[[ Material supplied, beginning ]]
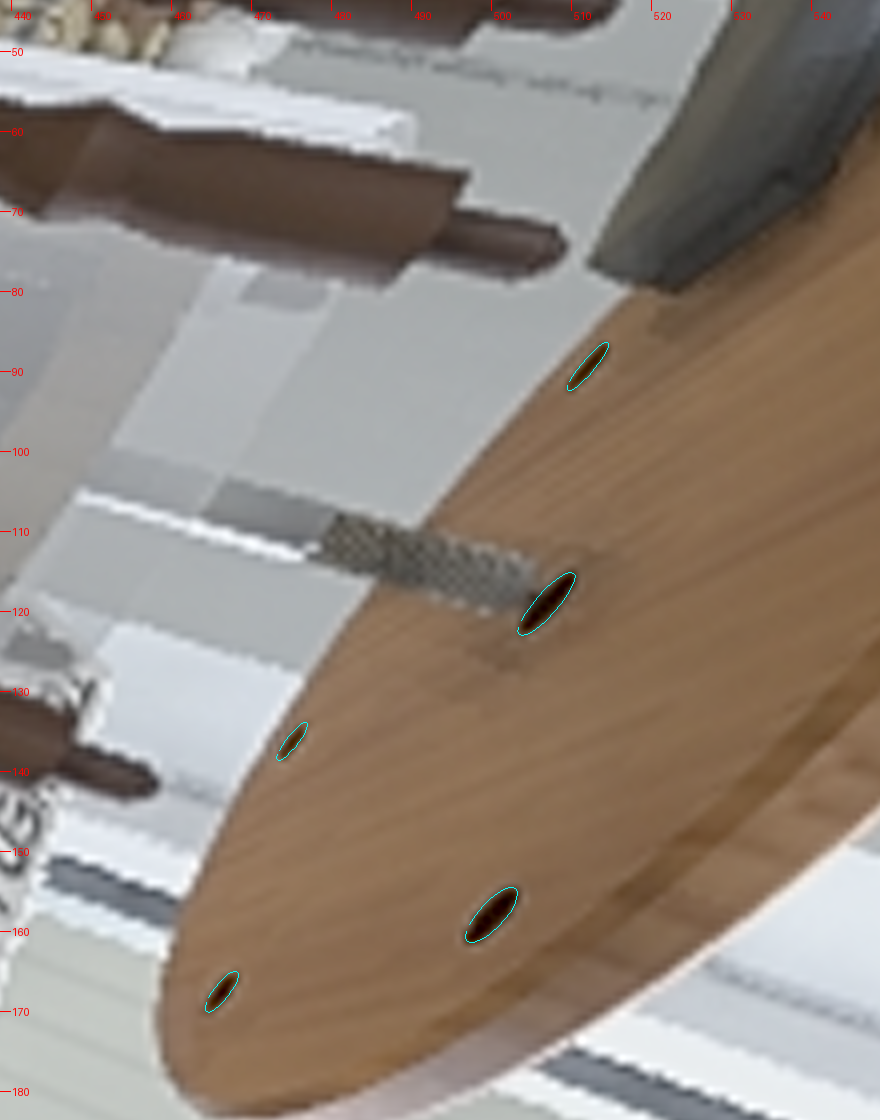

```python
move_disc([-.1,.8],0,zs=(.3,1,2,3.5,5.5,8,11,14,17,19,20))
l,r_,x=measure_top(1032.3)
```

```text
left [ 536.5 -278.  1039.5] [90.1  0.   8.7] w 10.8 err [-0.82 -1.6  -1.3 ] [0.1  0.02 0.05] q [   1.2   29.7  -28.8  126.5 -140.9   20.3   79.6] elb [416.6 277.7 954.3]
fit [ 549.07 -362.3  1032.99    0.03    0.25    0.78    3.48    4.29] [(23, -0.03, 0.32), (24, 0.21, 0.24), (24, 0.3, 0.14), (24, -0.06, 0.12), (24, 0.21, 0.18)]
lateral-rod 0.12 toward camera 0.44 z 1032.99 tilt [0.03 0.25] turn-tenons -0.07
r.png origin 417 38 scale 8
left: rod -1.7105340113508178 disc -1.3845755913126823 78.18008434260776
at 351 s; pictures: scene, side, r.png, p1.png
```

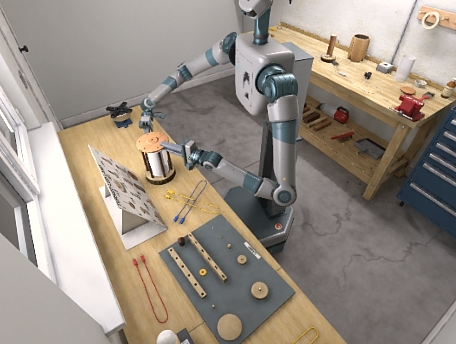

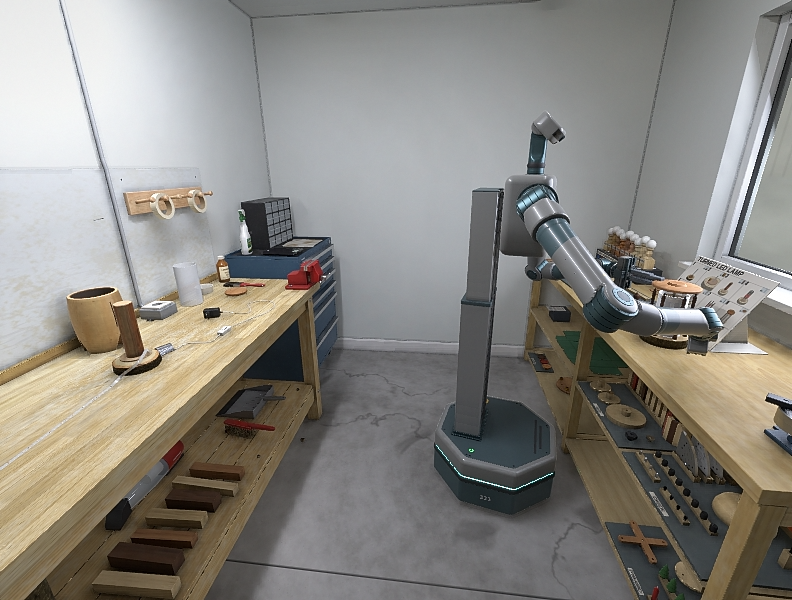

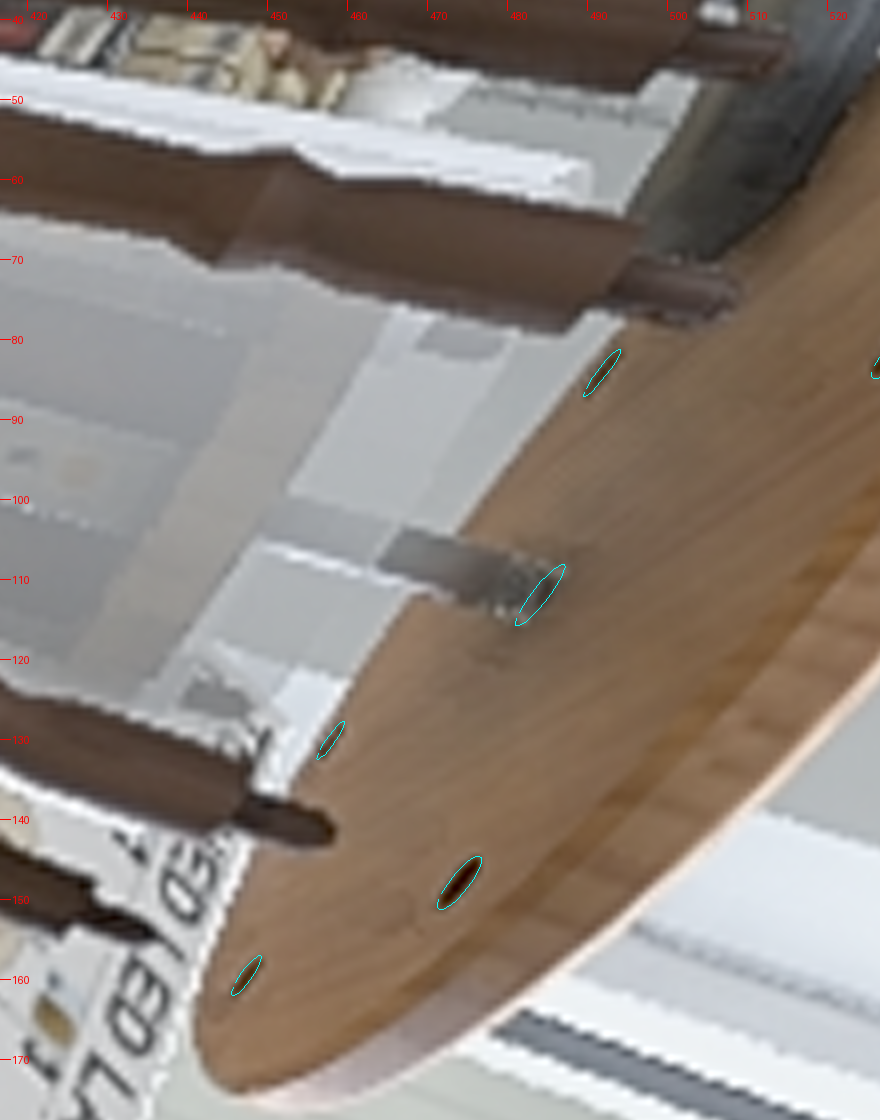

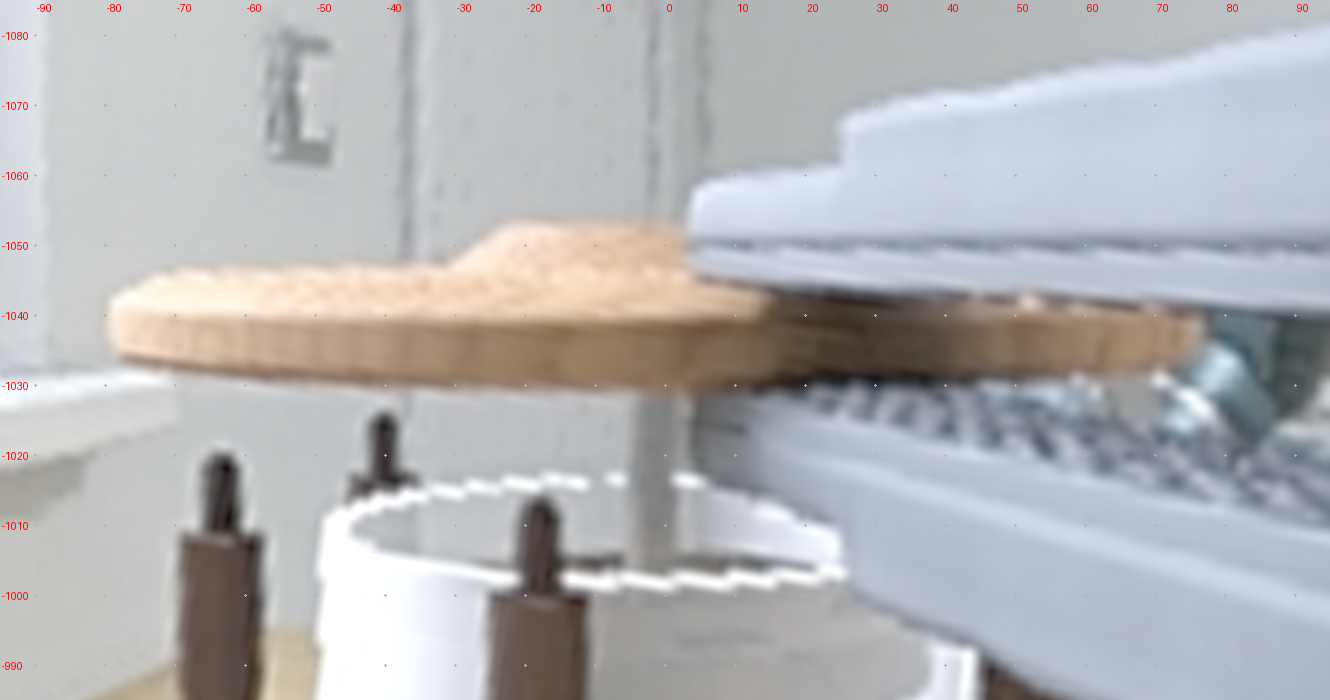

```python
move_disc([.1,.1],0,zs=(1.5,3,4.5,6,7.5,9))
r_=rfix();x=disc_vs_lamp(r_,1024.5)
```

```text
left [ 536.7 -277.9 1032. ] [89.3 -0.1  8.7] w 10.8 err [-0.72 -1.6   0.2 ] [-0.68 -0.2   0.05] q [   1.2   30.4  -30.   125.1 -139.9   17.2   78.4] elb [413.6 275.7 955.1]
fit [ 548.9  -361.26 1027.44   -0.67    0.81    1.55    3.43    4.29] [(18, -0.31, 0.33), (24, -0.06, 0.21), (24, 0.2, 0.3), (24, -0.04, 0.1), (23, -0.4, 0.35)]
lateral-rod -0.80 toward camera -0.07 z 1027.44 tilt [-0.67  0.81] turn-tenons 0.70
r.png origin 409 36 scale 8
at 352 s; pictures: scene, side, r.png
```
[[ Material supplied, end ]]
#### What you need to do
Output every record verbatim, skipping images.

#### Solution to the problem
```python
move_disc([-.1,.8],0,zs=(.3,1,2,3.5,5.5,8,11,14,17,19,20))
l,r_,x=measure_top(1032.3)
```

```text
left [ 536.5 -278.  1039.5] [90.1  0.   8.7] w 10.8 err [-0.82 -1.6  -1.3 ] [0.1  0.02 0.05] q [   1.2   29.7  -28.8  126.5 -140.9   20.3   79.6] elb [416.6 277.7 954.3]
fit [ 549.07 -362.3  1032.99    0.03    0.25    0.78    3.48    4.29] [(23, -0.03, 0.32), (24, 0.21, 0.24), (24, 0.3, 0.14), (24, -0.06, 0.12), (24, 0.21, 0.18)]
lateral-rod 0.12 toward camera 0.44 z 1032.99 tilt [0.03 0.25] turn-tenons -0.07
r.png origin 417 38 scale 8
left: rod -1.7105340113508178 disc -1.3845755913126823 78.18008434260776
at 351 s; pictures: scene, side, r.png, p1.png
```





```python
move_disc([.1,.1],0,zs=(1.5,3,4.5,6,7.5,9))
r_=rfix();x=disc_vs_lamp(r_,1024.5)
```

```text
left [ 536.7 -277.9 1032. ] [89.3 -0.1  8.7] w 10.8 err [-0.72 -1.6   0.2 ] [-0.68 -0.2   0.05] q [   1.2   30.4  -30.   125.1 -139.9   17.2   78.4] elb [413.6 275.7 955.1]
fit [ 548.9  -361.26 1027.44   -0.67    0.81    1.55    3.43    4.29] [(18, -0.31, 0.33), (24, -0.06, 0.21), (24, 0.2, 0.3), (24, -0.04, 0.1), (23, -0.4, 0.35)]
lateral-rod -0.80 toward camera -0.07 z 1027.44 tilt [-0.67  0.81] turn-tenons 0.70
r.png origin 409 36 scale 8
at 352 s; pictures: scene, side, r.png
```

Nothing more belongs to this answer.